Cuadro de Ernesto de la Cárcova (1867-1927)
Hoy he escaneado una de las fotos que tengo en el sitio donde hago esto. Es un cuadro de un argentino, pintado en un estilo realista-socialista, se titula Sin Pan y Sin Trabajo. No sé si en la foto se aprecia bien lo que pasa: un hombre, sano y fuerte, con los aperos dispuestos, ve por la ventana de casa cómo otros hombres se dirigen a la fábrica, su mujer, flaca, coloreada de amarillo, le oye quejarse mientras amamanta a un crío que ya necesita otro tipo de alimento. El hombre cierra el puño, está inclinado sobre la mesa. El interior oscuro de la casa contrasta con el color paradisíaco del exterior, las torres de la fábrica aparecen difusas y prometedoras, en cambio el cajón abierto, probablemente vacío, es un presagio de muerte, tal vez un símbolo del ataúd en el que pronto guardarán al niño.

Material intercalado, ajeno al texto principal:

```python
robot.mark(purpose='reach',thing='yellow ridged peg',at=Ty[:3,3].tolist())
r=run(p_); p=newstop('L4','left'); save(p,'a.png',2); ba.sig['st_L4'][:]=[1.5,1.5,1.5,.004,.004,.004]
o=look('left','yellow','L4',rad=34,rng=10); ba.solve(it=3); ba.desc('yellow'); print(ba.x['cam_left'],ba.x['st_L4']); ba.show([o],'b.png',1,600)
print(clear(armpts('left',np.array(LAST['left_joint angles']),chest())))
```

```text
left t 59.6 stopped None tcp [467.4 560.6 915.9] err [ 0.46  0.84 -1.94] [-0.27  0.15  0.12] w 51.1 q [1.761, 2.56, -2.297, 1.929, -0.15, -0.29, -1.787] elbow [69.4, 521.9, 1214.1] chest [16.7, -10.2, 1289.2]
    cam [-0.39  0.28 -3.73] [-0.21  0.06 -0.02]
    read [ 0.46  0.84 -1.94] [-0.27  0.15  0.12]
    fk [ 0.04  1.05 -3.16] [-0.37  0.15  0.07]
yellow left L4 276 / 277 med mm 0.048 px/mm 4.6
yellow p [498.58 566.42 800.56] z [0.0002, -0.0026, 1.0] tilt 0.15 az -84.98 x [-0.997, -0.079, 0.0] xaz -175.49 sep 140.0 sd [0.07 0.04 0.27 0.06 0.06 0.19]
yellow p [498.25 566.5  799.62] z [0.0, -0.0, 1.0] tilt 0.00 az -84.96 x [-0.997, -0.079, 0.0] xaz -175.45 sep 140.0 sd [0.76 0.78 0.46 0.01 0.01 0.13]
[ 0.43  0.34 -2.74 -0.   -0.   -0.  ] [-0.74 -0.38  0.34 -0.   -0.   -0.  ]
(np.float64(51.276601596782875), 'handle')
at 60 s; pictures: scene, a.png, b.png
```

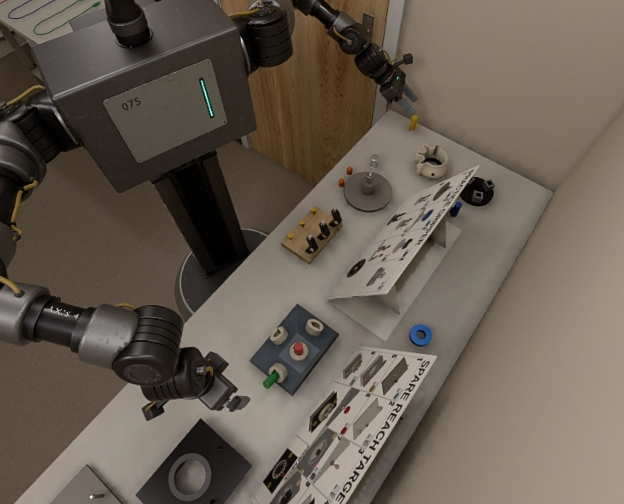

Sobre el estilo realista-socialista no hay mucho que decir. Su potencia es mucho mayor en un contexto capitalista que en otra realidad social; es un modo de hacer las cosas que funciona únicamente para la protesta, que cobra su sentido en el drama, y se convierte en catarsis con el melodrama. Ay, cuánto disfrutarían muchos internautas si el pequeño Oliver Twist subiese a un blog las perrerías a las que se ve sometido, quién no se solidarizaría con el desarrapado pequeñuelo; yo les digo que se convertiría pronto en el rey de los ranking, en el más querido de la comunidad. Su modesto blog –escrito quizá desde la biblioteca en la que se mete para calentarse los pies los duros días de invierno- sería el culmen de lo que se puede esperar de un diario: desesperación, injusticia, denuncia y sobre todo esperanza, una infundada esperanza coloreada con los verdes y azules del cuadro, esperanza que es a la vez puño cerrado y teta caída.
Me he ido del tema. El dandy que se mofa del realismo socialista es seguramente el peor de todos. Vive del reflejo y a la vez cuestiona la cara que ofrecen los demás. Si se topa con el blog del moderno Oliver Twist se retira diciendo “tiene que ser mentira”. Mira el cuadro escaneado con ironía. Cuánta ficción encuentra en esa pobre escena, él ve toneladas de artificio donde los demás vemos una escena conmovedora. Pobre, pobrecillo.